At this time anyone is free to submit proposals for improvements or changes, and these proposals are then reviewed by the development team. If the development team sees merit in the proposal it is then put in front of the node operators, who then make the decision on whether or not to adopt the proposal.
An on-chain voting signaling mechanism was expected to be ready in late 2020, but as of March 2021 we are still awaiting this mechanism. And even once it is in place the votes are not binding, but they will be public to help the community drive developmental efforts.
Early Success – NBA Top Shot
When Flow took their blockchain into a beta mainnet in September 2020 it went live with the first partner – NBA Top Shot. What started off with a few thousand users has rapidly snowballed into well over 100,000 users and some amazing numbers behind the sale of the platform’s Moments.
NBA Top Shot mints these Moments, which are short clips of some of the best NBA moments. Users of the platform are able to buy, sell, trade, and collect these Moments. It’s the buying and selling that’s sparked so much interest in the platform and its unique take on non-fungible tokens.
Unlike Bitcoin, which is exchangeable. NBA Top Shot moments are completely unique NFTs. Each NFT can only have one owner and it cannot be duplicated. In this way, NFTs are used “to create verifiable digital scarcity” and digital ownership.
Interest in the platform really began to take off early in 2021. For example, a January 15 purchase of a Ja Morant highlight for $35,000 (a record at the time), created massive buzz about the platform on Twitter and other social media platforms.
LaBron James’ Moments have been an excellent source of new record sales. First was a James dunk highlight that sold for $47,500 on January 19. Then came the $71,455 sale of another James Moment on January 22. Currently a LeBron James still holds the record for the most expensive Moment with a Cosmic edition Series 1 LeBron James dunk from a game against the Kings on Nov. 15, 2019 that sold for $208,000.
As this piece is being written on March 19, 2021 the NBA Top Shot platform boasts more than 2.3 million completed transactions, and sales of more than $370 million. The platform Cryptoslam.io tracks transactions at NBA Top Shot and shows that today there have been over $4.3 million in transactions.

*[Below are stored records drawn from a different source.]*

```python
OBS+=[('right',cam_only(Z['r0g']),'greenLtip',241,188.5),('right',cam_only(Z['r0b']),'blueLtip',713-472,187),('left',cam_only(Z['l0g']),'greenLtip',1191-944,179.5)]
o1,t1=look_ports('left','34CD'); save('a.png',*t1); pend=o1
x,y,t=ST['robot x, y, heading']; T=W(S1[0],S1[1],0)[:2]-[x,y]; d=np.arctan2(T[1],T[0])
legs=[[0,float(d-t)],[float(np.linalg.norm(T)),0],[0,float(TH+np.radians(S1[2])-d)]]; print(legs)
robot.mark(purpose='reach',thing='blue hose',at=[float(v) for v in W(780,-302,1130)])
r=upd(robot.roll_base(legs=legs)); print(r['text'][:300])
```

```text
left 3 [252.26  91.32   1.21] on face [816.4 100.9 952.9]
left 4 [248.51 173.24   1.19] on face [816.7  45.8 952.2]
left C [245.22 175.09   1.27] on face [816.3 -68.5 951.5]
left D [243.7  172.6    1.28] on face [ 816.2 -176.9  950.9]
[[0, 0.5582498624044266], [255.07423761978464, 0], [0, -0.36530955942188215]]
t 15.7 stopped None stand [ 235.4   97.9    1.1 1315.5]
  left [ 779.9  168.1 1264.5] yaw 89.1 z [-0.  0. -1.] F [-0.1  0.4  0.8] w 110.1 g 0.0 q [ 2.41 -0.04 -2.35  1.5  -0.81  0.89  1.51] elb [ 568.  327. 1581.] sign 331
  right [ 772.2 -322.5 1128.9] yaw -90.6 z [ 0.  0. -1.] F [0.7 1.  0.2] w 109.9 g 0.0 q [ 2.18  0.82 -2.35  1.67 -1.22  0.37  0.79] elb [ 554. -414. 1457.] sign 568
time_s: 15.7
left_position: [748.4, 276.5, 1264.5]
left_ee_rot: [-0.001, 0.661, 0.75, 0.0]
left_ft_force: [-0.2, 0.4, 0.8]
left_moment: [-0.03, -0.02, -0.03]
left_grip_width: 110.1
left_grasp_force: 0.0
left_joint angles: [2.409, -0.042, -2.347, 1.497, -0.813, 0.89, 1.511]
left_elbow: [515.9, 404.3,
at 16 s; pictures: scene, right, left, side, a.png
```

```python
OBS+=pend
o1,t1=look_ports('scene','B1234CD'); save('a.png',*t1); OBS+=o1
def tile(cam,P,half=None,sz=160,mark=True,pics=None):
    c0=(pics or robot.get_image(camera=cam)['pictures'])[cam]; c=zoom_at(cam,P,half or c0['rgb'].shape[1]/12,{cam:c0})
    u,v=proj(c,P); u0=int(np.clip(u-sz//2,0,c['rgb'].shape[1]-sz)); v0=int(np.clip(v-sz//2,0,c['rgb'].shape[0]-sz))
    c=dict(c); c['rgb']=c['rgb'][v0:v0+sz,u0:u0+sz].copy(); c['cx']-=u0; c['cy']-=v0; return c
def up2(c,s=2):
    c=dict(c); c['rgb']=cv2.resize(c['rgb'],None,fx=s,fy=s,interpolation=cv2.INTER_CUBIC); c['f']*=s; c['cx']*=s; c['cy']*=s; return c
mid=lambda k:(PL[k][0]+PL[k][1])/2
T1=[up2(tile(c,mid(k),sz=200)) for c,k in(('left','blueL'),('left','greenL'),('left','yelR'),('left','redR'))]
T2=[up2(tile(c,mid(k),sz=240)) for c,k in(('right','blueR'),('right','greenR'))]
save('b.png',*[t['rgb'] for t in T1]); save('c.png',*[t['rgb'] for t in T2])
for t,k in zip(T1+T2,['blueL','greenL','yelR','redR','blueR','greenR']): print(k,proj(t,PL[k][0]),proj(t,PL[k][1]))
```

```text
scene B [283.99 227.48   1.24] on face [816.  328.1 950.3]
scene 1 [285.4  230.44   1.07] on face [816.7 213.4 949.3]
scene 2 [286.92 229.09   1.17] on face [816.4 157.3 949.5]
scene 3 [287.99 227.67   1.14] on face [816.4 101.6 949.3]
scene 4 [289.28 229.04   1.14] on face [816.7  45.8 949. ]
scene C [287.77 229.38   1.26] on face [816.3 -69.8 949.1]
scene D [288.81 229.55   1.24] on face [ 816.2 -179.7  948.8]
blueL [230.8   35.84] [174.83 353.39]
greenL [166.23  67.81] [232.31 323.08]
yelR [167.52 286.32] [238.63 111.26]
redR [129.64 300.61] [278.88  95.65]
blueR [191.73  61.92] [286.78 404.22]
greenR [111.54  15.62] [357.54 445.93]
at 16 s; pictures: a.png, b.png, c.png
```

It also shows that four of the platform’s users have spent well over $100,000 in the past 3 days.
Flow was designed to provide a faster blockchain with higher throughput and better safety for its smart contracts through a lack of sharding. So far it appears that the development team has been successful in completing all of these tasks. The pipelined architecture used by Flow might just have solved the Trilemma.
The project has also been very successful in adding partners, and the very first project built on Flow – NBA Top Shots – has become incredibly popular as the demand for NFTs is going through a massive growth phase in early 2021. Later additions to the ecosystem will come from the UFC and from Dr. Suess. In addition, projects from Ubisoft and Warner Music Group could outpace the amazing results seen already from the NBA Top Shots.
The FLOW token itself has been just as profitable as the NBA Top Shots NFTs, which is an indication of just how popular and profitable this network might become in the future if the demand and hunger for NFTs continues to grow.